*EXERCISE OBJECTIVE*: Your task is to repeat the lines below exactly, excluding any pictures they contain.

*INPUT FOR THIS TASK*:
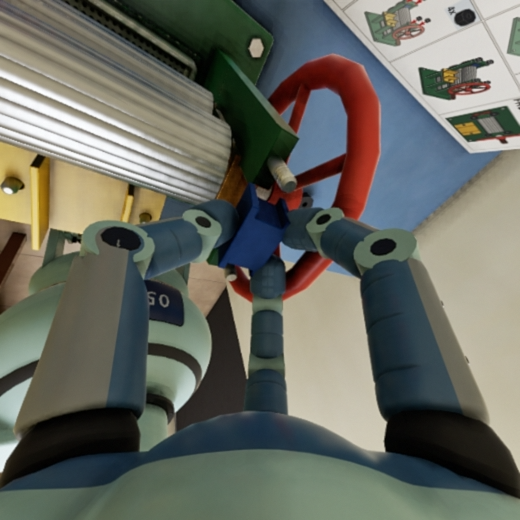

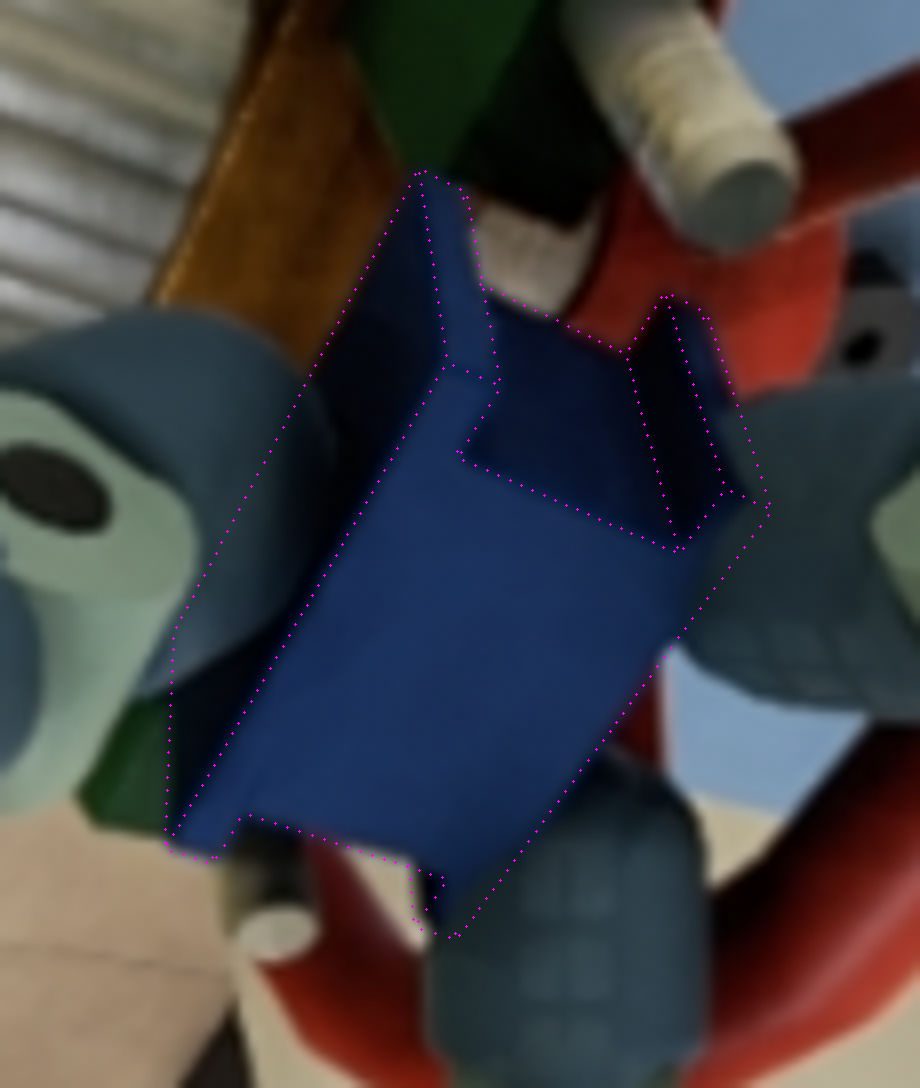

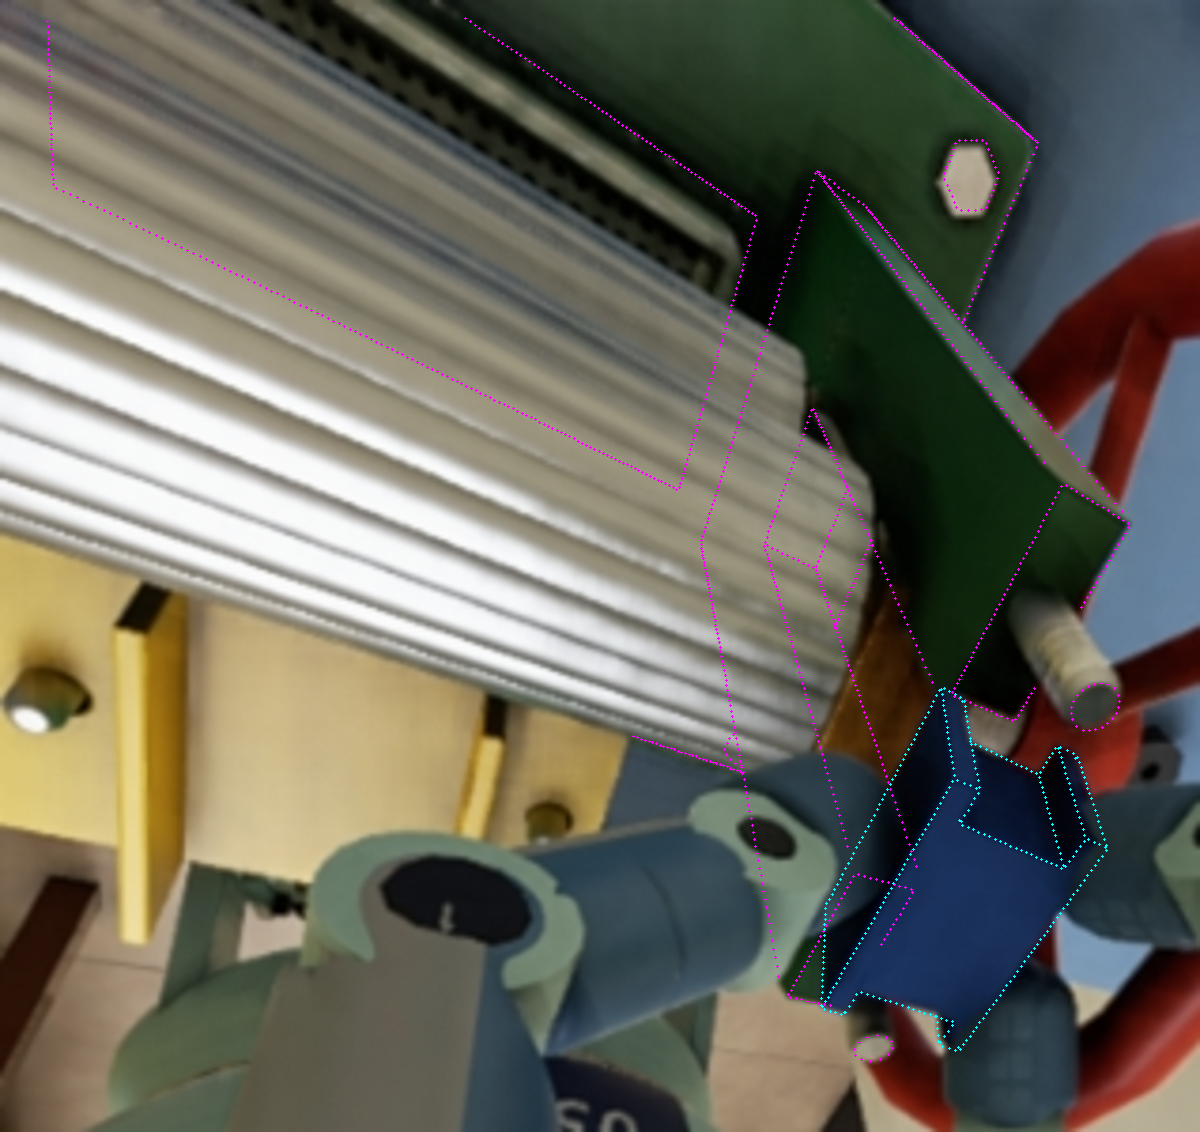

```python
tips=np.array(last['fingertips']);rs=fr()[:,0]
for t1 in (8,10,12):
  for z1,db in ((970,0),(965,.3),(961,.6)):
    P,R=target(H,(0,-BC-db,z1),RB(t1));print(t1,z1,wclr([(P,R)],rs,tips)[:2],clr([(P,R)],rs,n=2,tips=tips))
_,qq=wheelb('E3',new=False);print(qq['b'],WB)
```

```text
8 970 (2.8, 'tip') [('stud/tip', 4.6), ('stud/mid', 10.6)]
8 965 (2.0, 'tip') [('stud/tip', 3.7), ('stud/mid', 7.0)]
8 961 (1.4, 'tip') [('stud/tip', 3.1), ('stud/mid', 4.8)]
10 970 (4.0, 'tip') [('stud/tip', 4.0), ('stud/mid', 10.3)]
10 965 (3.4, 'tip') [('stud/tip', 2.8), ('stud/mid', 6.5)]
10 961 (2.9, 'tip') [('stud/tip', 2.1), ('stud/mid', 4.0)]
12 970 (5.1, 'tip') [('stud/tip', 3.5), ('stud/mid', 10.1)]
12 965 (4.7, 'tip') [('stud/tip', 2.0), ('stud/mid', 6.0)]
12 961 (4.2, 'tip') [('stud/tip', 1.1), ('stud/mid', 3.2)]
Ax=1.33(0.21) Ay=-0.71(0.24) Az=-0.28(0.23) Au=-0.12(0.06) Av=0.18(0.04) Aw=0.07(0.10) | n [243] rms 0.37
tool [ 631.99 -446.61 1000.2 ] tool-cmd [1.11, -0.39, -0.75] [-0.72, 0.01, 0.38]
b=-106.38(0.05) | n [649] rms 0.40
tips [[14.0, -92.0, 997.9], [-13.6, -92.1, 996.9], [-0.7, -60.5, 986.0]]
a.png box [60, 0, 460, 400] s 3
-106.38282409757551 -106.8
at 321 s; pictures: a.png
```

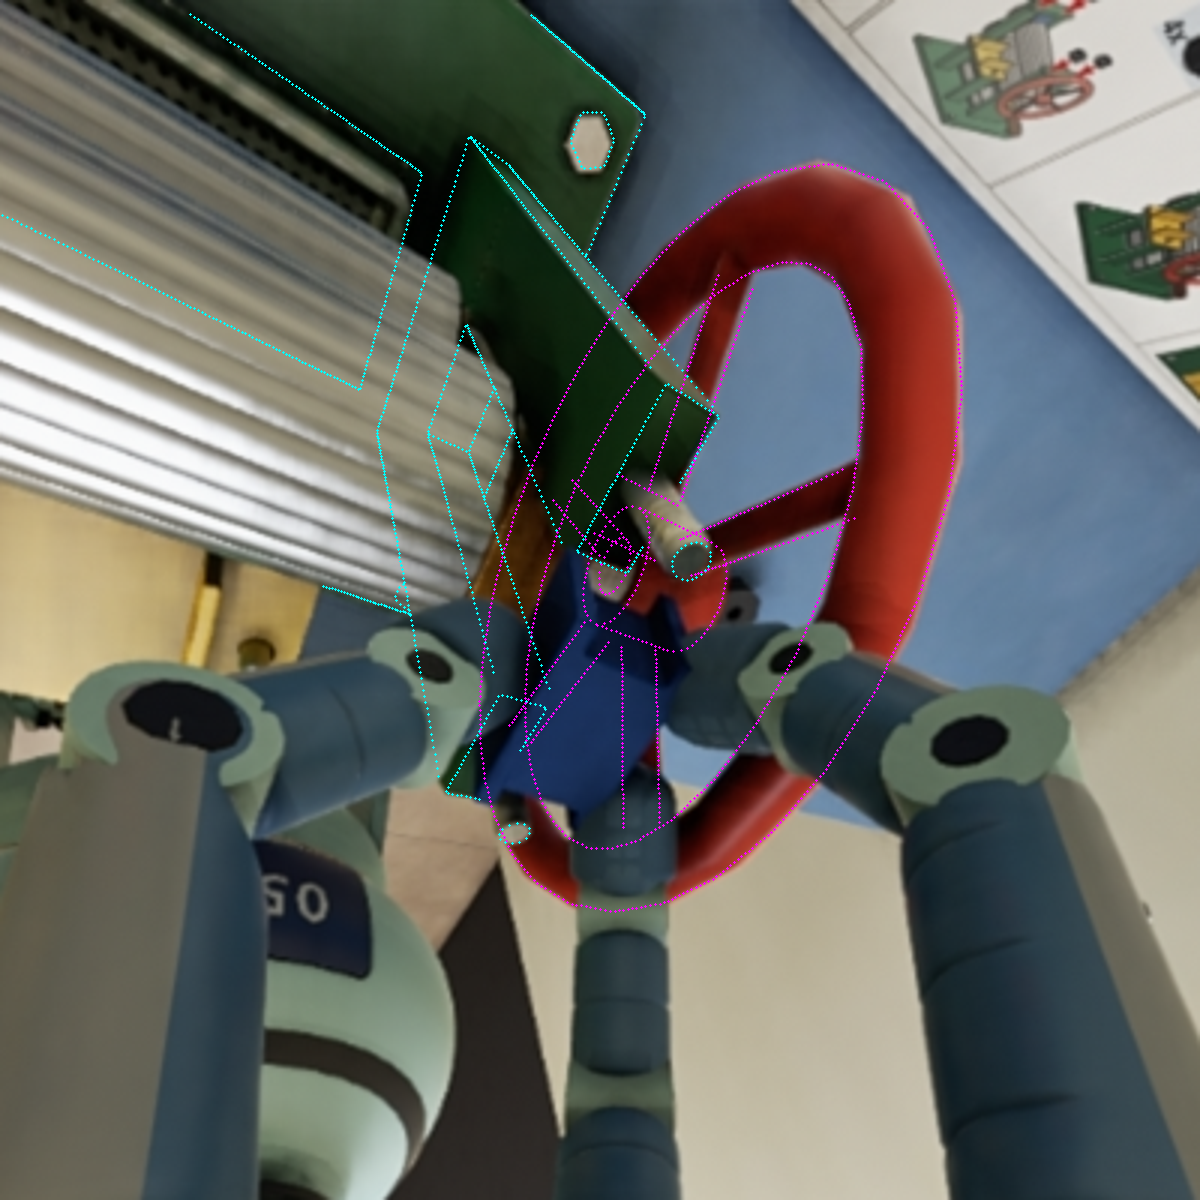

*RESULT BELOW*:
```python
tips=np.array(last['fingertips']);rs=fr()[:,0]
for t1 in (8,10,12):
  for z1,db in ((970,0),(965,.3),(961,.6)):
    P,R=target(H,(0,-BC-db,z1),RB(t1));print(t1,z1,wclr([(P,R)],rs,tips)[:2],clr([(P,R)],rs,n=2,tips=tips))
_,qq=wheelb('E3',new=False);print(qq['b'],WB)
```

```text
8 970 (2.8, 'tip') [('stud/tip', 4.6), ('stud/mid', 10.6)]
8 965 (2.0, 'tip') [('stud/tip', 3.7), ('stud/mid', 7.0)]
8 961 (1.4, 'tip') [('stud/tip', 3.1), ('stud/mid', 4.8)]
10 970 (4.0, 'tip') [('stud/tip', 4.0), ('stud/mid', 10.3)]
10 965 (3.4, 'tip') [('stud/tip', 2.8), ('stud/mid', 6.5)]
10 961 (2.9, 'tip') [('stud/tip', 2.1), ('stud/mid', 4.0)]
12 970 (5.1, 'tip') [('stud/tip', 3.5), ('stud/mid', 10.1)]
12 965 (4.7, 'tip') [('stud/tip', 2.0), ('stud/mid', 6.0)]
12 961 (4.2, 'tip') [('stud/tip', 1.1), ('stud/mid', 3.2)]
Ax=1.33(0.21) Ay=-0.71(0.24) Az=-0.28(0.23) Au=-0.12(0.06) Av=0.18(0.04) Aw=0.07(0.10) | n [243] rms 0.37
tool [ 631.99 -446.61 1000.2 ] tool-cmd [1.11, -0.39, -0.75] [-0.72, 0.01, 0.38]
b=-106.38(0.05) | n [649] rms 0.40
tips [[14.0, -92.0, 997.9], [-13.6, -92.1, 996.9], [-0.7, -60.5, 986.0]]
a.png box [60, 0, 460, 400] s 3
-106.38282409757551 -106.8
at 321 s; pictures: a.png
```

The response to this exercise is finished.